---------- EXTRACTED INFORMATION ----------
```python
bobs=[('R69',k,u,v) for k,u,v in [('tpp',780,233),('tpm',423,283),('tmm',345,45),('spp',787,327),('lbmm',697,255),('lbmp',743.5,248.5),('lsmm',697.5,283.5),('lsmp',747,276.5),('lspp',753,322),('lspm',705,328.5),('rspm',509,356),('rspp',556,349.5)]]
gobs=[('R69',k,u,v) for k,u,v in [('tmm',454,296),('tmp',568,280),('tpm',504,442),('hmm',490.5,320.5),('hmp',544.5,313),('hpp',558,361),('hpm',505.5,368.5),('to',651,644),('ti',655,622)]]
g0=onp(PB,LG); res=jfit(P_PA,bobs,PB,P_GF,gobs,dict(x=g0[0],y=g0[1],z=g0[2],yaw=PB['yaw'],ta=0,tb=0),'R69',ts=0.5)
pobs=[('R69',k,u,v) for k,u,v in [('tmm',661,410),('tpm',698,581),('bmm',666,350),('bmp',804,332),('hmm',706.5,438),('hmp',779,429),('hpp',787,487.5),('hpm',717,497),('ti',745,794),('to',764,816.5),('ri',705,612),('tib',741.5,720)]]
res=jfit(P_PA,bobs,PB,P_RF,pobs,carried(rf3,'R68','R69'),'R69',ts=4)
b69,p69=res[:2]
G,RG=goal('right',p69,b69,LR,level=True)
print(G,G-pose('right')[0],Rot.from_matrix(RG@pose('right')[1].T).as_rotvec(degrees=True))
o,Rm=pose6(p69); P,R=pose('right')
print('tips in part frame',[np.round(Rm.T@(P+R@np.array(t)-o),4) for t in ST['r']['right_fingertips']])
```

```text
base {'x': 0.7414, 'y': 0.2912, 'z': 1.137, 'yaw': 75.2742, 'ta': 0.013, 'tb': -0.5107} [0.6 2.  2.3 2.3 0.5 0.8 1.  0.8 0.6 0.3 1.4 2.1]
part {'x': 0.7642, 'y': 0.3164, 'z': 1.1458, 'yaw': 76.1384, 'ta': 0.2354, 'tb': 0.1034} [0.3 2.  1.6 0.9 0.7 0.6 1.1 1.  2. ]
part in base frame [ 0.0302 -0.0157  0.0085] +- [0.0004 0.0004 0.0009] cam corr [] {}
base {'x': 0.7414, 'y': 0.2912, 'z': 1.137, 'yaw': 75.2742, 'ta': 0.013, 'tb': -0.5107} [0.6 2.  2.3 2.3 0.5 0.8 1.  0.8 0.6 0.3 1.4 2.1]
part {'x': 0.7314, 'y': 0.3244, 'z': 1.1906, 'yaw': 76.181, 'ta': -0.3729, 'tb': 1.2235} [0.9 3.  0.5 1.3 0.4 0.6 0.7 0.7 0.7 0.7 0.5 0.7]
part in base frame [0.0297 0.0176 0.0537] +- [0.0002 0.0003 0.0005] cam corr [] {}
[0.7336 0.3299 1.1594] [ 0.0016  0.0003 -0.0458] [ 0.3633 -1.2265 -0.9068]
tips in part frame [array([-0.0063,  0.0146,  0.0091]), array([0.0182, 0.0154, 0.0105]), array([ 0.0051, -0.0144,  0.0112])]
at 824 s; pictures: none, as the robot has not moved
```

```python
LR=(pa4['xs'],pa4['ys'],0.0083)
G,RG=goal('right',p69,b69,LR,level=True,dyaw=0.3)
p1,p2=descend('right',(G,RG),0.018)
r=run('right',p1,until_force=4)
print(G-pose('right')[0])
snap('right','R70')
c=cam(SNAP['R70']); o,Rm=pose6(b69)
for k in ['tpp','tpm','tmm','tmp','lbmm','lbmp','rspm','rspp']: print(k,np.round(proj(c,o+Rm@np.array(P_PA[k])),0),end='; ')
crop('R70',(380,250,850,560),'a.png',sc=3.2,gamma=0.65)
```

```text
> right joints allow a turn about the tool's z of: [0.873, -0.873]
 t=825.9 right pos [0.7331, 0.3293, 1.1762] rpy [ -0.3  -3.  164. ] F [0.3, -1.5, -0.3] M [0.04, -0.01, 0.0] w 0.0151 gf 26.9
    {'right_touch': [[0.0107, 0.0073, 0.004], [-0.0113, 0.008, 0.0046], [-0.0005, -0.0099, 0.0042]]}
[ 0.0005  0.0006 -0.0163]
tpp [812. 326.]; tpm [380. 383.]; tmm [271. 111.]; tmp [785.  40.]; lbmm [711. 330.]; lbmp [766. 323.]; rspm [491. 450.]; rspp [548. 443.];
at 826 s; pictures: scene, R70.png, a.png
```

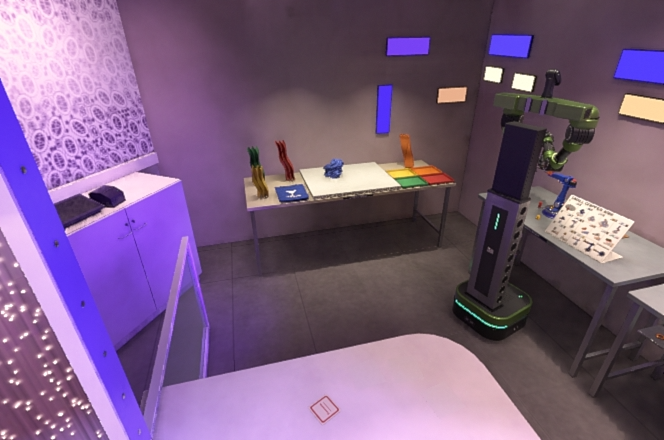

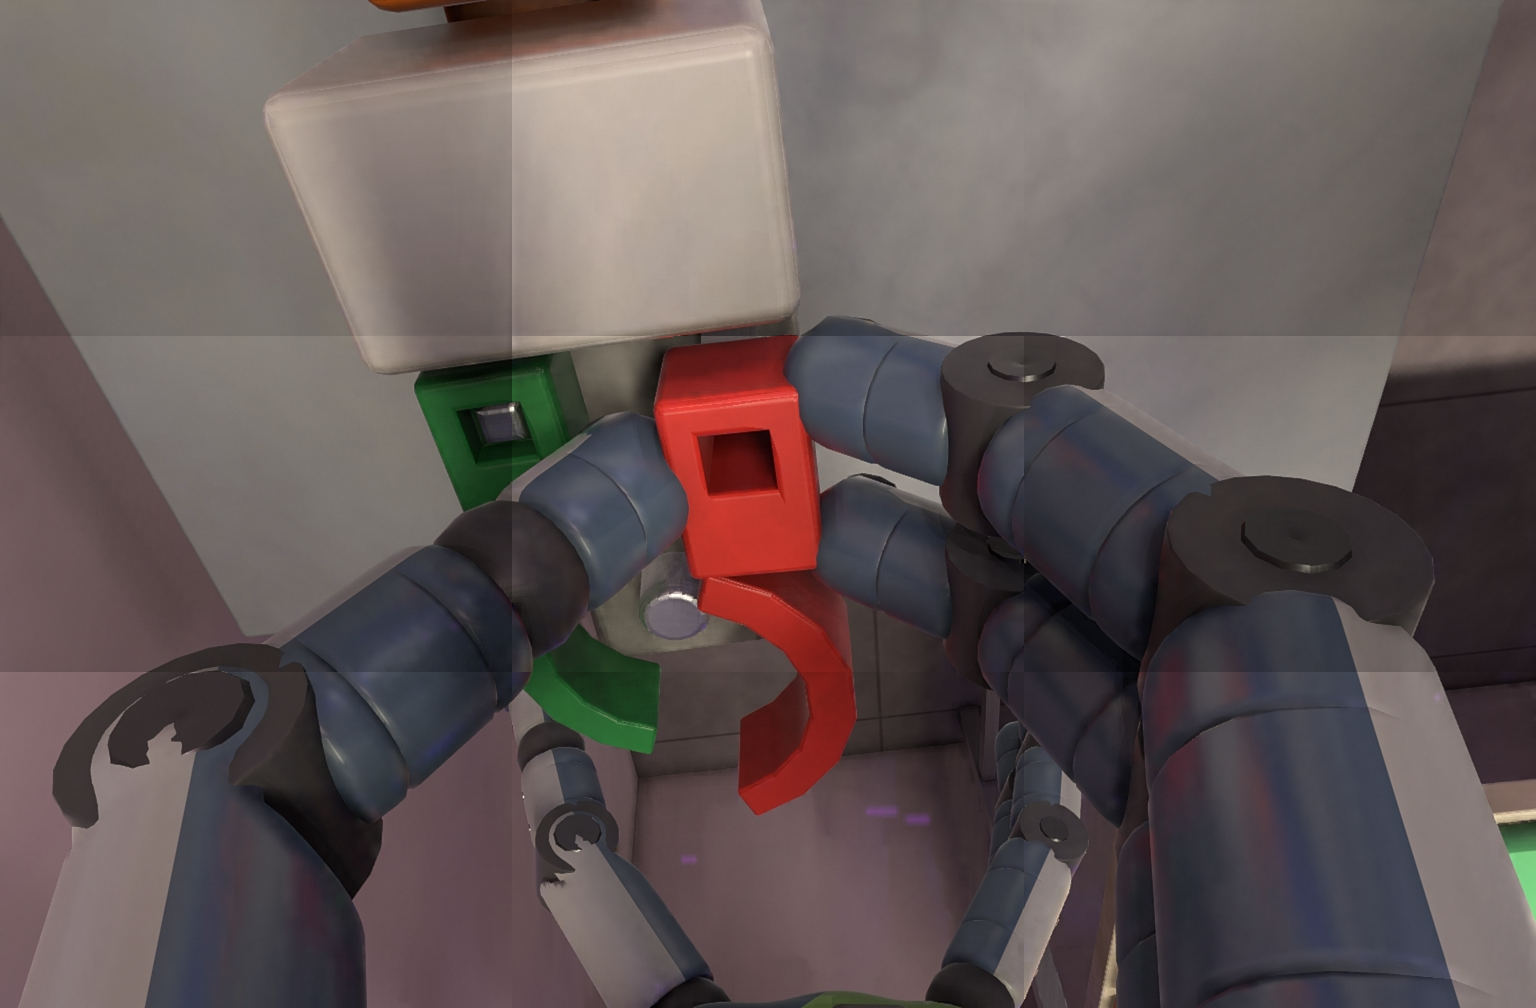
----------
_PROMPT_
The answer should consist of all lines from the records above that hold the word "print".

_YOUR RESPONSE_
print(G,G-pose('right')[0],Rot.from_matrix(RG@pose('right')[1].T).as_rotvec(degrees=True))
print('tips in part frame',[np.round(Rm.T@(P+R@np.array(t)-o),4) for t in ST['r']['right_fingertips']])
print(G-pose('right')[0])
for k in ['tpp','tpm','tmm','tmp','lbmm','lbmp','rspm','rspp']: print(k,np.round(proj(c,o+Rm@np.array(P_PA[k])),0),end='; ')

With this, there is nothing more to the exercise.